Transportation, however, may be problematic as the Centers for Disease Control and Prevention (CDC) recommends limiting the number of students on a bus to just 12 and having all students and drivers wear masks. This would require more buses, more drivers and possibly different school schedules.
“Transportation may be tricky,” he told them. “I’ve been reluctant to put out options due to all the unknowns. I can say, we will not be back to normal.”
Ott said, “These are exceptional times. The large districts need to pressure the legislature for funding.”
Hall, on the other hand, said, “I don’t care what other districts are doing. We should have three different, quantifiable plans. I want to see actual plans.”
Rhodes said parent input on the subject was essential, and the rest agreed.

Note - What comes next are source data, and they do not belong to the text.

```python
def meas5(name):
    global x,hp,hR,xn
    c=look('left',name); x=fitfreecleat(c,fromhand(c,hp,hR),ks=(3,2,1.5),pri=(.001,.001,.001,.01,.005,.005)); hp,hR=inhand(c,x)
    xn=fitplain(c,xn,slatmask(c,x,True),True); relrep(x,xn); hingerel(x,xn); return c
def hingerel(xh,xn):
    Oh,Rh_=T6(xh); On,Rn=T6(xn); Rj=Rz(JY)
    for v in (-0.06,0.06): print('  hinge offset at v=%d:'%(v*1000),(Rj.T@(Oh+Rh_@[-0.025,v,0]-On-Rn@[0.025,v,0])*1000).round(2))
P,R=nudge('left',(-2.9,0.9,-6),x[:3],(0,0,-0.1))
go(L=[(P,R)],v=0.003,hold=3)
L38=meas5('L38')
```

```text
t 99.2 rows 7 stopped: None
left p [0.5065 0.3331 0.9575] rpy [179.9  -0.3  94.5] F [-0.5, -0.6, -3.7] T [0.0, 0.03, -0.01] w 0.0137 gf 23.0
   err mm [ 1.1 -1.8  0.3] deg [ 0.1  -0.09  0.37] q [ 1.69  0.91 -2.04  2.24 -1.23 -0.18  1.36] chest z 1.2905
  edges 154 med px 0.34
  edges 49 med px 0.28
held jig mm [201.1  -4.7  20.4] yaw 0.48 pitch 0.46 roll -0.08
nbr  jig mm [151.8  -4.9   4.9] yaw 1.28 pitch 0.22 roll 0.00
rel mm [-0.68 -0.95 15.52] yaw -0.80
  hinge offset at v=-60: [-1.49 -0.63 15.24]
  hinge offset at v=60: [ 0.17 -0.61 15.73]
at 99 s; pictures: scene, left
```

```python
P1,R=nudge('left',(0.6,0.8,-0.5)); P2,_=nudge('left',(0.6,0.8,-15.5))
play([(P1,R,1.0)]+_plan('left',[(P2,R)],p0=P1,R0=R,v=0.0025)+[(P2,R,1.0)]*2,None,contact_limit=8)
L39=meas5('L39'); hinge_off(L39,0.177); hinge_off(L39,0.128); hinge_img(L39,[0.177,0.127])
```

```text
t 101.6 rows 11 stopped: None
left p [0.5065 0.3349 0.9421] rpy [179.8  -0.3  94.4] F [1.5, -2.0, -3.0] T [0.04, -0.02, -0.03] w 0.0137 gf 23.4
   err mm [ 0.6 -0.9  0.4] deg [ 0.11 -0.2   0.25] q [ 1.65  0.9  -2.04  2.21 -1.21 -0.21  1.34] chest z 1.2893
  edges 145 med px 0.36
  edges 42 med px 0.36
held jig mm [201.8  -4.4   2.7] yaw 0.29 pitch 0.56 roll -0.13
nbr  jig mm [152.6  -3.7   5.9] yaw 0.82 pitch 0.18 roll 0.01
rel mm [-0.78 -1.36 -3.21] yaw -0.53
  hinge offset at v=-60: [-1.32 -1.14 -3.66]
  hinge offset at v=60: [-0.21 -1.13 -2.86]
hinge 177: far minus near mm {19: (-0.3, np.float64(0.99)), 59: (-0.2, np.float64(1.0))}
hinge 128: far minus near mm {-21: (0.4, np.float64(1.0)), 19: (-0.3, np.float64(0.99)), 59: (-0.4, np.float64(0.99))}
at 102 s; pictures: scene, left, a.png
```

Woody said a survey was being prepared to be sent to parents to gain their suggestions and concerns, and phone calls would be made as well.
Fall sports may also be canceled for Lowell Junior High and Bisbee High School, or they may have shortened schedules, Woody added.

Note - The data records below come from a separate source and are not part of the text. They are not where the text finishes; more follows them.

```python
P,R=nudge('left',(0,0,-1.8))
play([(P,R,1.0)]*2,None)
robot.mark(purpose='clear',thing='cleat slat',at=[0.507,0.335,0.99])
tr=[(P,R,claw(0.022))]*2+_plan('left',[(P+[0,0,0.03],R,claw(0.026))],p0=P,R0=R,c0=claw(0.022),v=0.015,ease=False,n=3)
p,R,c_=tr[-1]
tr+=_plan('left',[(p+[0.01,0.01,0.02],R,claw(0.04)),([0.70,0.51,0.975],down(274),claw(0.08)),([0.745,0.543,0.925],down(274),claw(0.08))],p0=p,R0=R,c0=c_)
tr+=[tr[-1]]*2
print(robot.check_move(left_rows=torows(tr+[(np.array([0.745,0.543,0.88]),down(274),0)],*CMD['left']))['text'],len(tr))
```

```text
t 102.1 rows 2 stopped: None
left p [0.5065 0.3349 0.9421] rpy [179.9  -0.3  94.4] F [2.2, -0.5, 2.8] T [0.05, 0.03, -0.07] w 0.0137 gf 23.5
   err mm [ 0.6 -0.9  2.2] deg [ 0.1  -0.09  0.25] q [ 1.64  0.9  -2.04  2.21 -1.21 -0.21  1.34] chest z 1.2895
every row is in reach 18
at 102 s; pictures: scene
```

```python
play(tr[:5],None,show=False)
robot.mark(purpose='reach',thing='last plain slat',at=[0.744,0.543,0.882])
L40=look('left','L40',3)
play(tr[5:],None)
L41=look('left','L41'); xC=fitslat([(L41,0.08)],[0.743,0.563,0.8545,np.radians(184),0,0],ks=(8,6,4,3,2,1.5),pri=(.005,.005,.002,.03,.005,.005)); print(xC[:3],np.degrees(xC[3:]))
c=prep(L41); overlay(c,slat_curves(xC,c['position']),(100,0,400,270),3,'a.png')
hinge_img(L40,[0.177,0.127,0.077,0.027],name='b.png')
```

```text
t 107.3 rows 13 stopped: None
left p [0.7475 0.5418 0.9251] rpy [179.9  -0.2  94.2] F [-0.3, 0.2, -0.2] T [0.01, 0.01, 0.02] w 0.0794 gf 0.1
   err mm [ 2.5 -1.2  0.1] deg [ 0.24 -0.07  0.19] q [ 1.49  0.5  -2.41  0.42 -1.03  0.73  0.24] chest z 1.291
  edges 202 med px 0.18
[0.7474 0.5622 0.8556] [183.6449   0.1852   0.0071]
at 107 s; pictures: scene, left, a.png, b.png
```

Darin Giltner, BHS principal, said, “I would be surprised to see all the schools on schedule. I’m not at all optimistic we’ll see sports this fall.”
The plan is to have the surveys back and digested, as well as devise three optional plans for reopening the schools in time for a special meeting to be held June 23 at 5:45 p.m.

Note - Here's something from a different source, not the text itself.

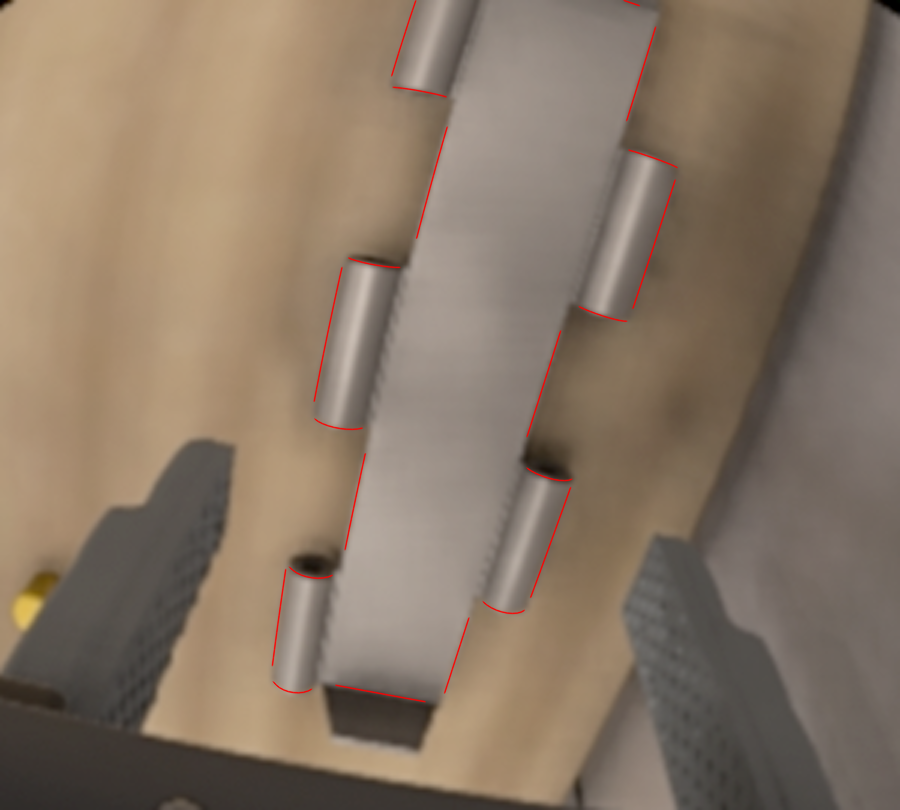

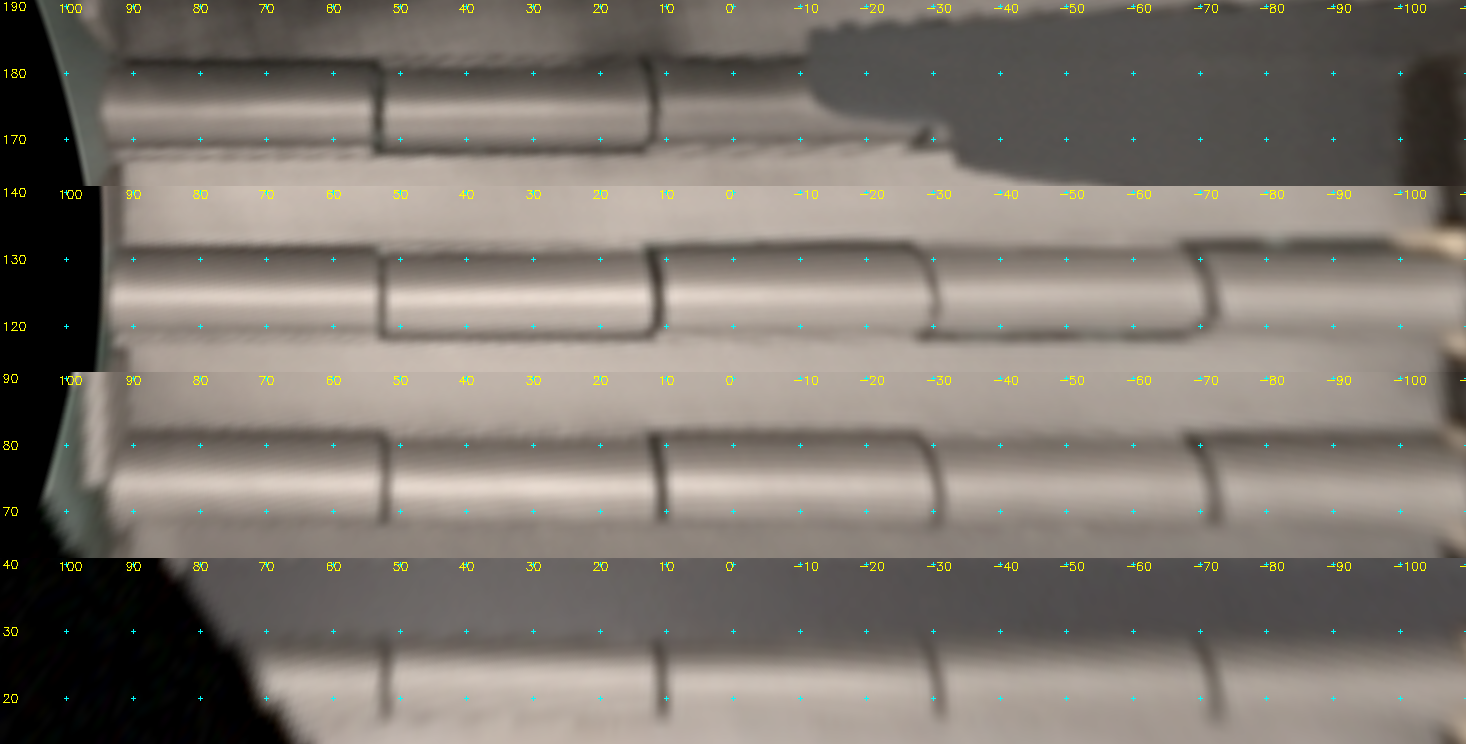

Mural projectThe Copper Queen Library’s San Jose Annex at the district administration facility is now decorated with a mural, but is not what Woody and the board members expected.
The idea was to have local volunteer artists sketch a story idea set in Bisbee, developed by the children enrolled in the summer reading program, and then they would then paint the mural.
However, due to the COVID-19 pandemic, the library closed the annex and the main library to the public. “They have no immediate plans for the kids to come in and work on it,” Woody said. “The project was at a standstill.”
Litrell said, “I was disconcerted to find the mural up. From my point of view, it should have been a board decision.”
Loy agreed and noted art was “subjective.” She, too, was told the children would be providing the idea for the mural and would paint it as a project. “But, there was no student participation.”
Woody told them the artists did not communicate with the library about it and he was surprised to see it finished. “Volunteers are eager and things closing down contributed to the lack of communication. We may have to paint over some of what they did.”
STEM workshopThe board members agreed to lease space indoors and outdoors to the Bisbee Science Lab for a children and youth three week summer science, technology, engineering and mathematics workshop from July 6 to the 24.
Temperatures will be checked daily and the children will need to wear the provided masks, said Woody.
Hall was the only board member in opposition to the lease agreement.